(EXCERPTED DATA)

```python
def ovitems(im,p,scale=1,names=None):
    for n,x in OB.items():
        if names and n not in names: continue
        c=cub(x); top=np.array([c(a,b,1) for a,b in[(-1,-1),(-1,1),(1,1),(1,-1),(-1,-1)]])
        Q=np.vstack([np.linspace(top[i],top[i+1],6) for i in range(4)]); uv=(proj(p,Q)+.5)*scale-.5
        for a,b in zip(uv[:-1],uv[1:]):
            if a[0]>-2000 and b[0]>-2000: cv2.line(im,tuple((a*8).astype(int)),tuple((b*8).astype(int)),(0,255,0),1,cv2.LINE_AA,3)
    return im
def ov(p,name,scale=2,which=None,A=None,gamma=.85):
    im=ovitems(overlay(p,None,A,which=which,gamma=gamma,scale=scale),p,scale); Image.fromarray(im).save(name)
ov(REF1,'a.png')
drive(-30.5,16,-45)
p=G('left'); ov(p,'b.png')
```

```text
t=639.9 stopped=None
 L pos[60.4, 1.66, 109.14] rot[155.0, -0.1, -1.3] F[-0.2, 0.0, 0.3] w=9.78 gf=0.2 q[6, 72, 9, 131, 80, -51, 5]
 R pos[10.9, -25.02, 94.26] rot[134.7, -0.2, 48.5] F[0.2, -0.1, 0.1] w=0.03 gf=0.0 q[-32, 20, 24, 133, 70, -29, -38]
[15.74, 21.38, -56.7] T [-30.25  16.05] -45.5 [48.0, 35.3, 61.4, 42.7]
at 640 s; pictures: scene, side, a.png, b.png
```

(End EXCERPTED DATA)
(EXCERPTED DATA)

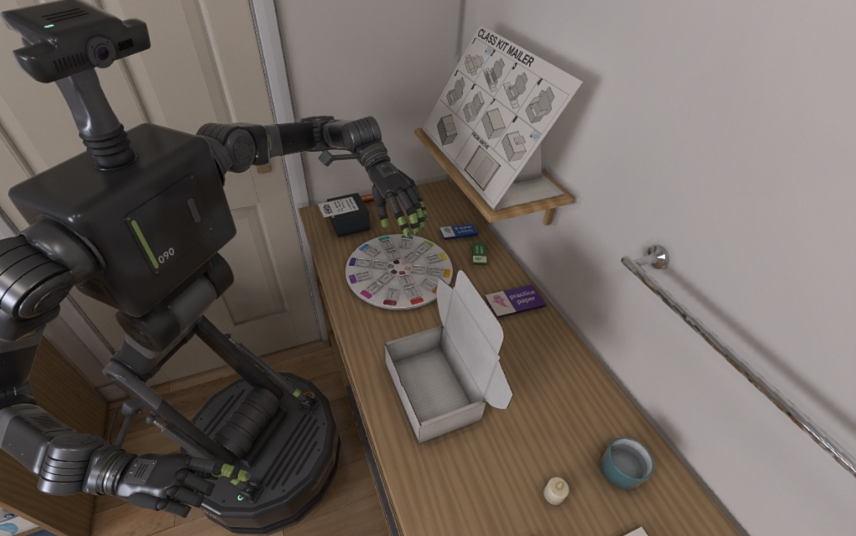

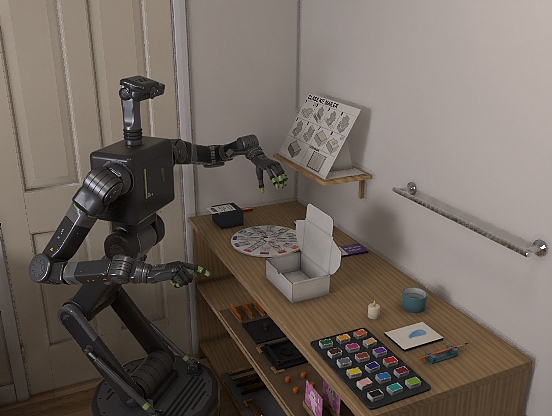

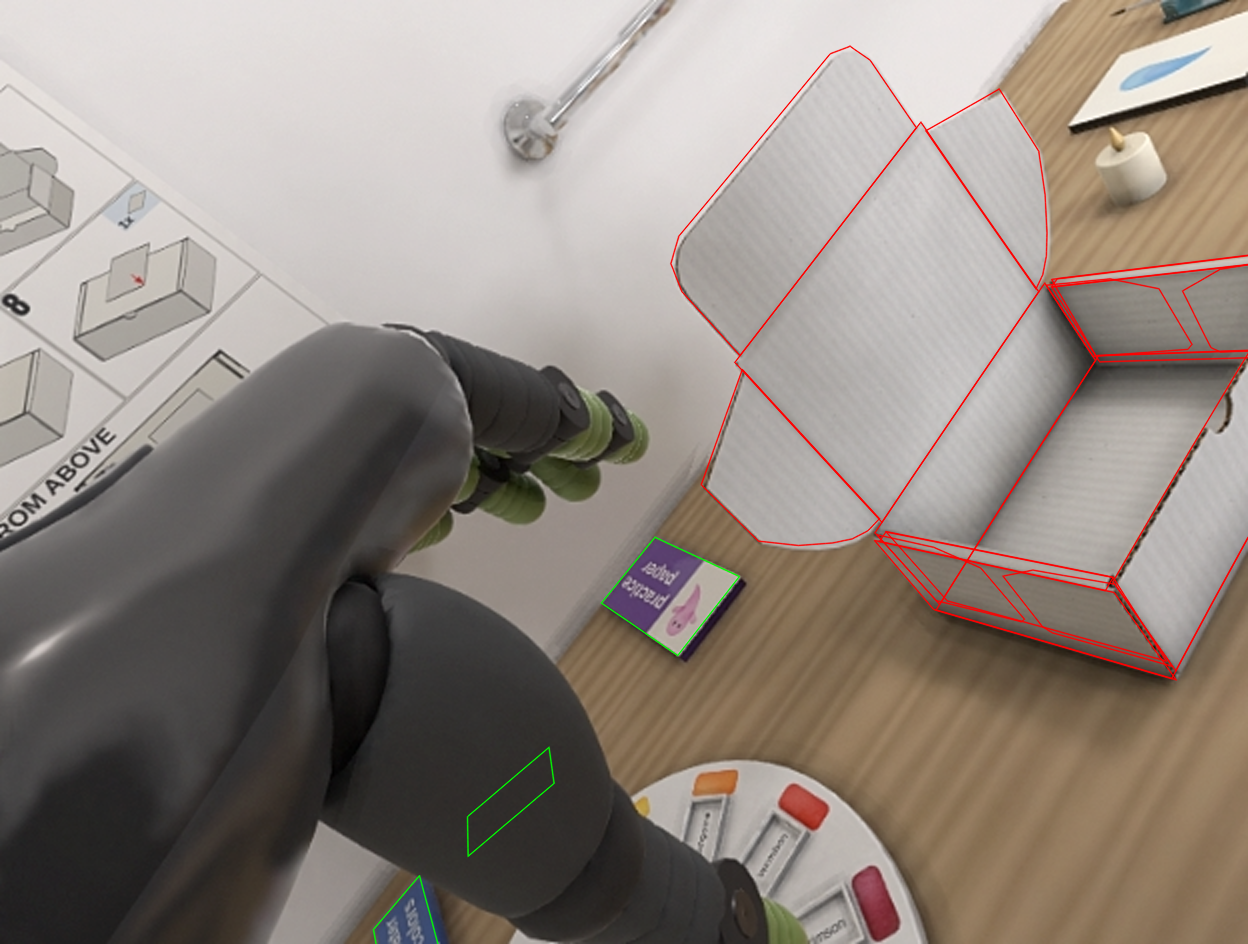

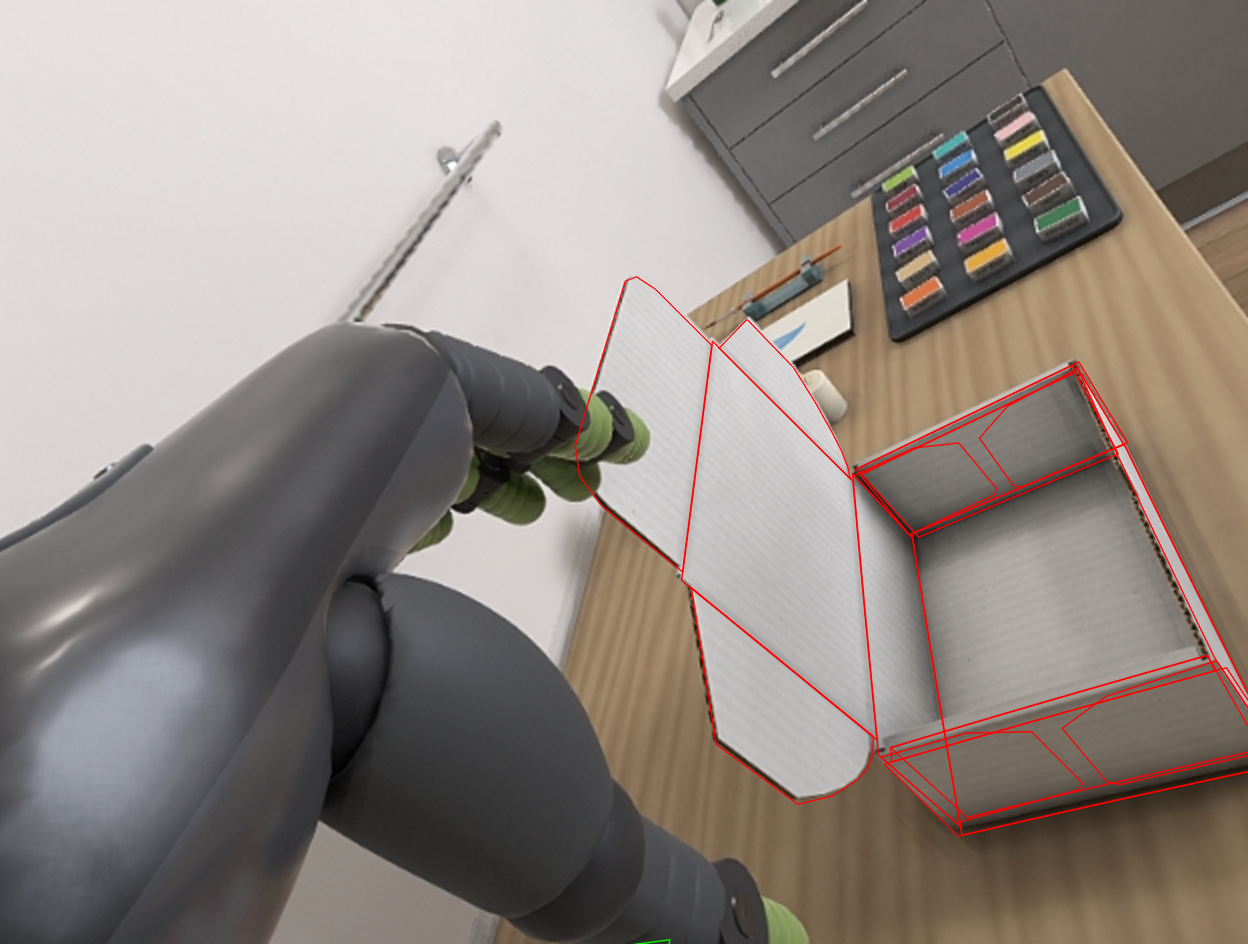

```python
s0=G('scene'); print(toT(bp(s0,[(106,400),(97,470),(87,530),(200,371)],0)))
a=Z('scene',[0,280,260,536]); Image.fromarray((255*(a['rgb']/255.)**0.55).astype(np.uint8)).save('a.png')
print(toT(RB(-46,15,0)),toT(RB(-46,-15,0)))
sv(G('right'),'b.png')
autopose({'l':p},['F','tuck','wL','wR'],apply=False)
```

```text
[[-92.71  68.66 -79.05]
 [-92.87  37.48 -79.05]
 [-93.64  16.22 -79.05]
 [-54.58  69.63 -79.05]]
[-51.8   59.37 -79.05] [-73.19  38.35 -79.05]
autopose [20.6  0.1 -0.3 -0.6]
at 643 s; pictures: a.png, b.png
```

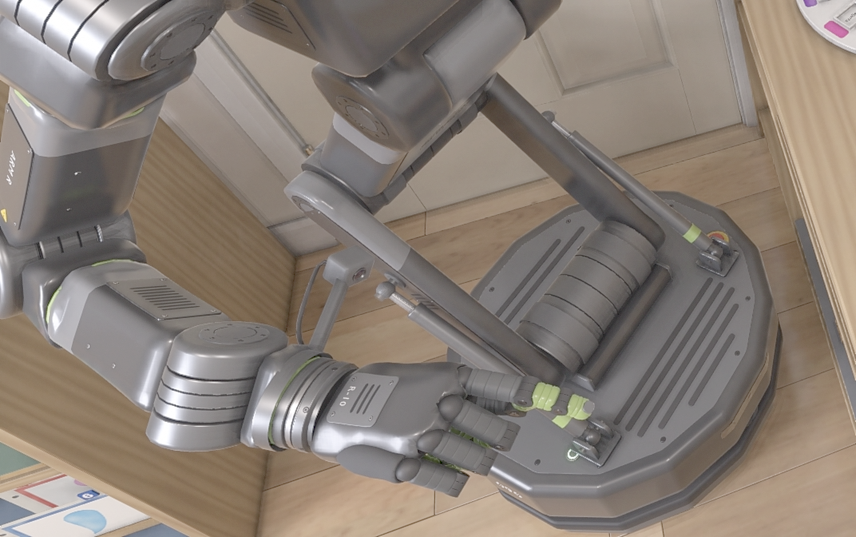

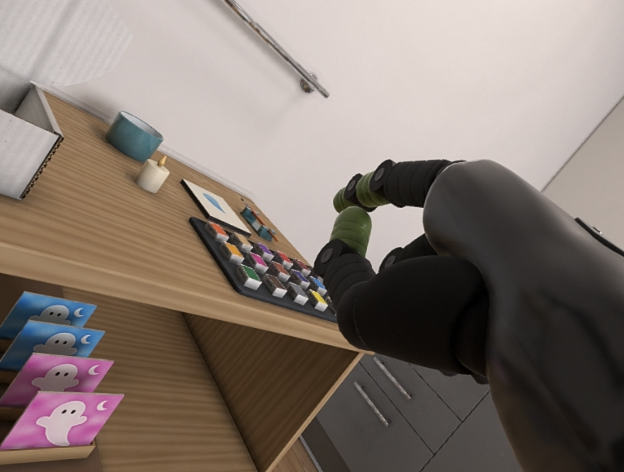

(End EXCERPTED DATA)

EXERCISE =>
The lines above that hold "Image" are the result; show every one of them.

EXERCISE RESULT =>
    im=ovitems(overlay(p,None,A,which=which,gamma=gamma,scale=scale),p,scale); Image.fromarray(im).save(name)
a=Z('scene',[0,280,260,536]); Image.fromarray((255*(a['rgb']/255.)**0.55).astype(np.uint8)).save('a.png')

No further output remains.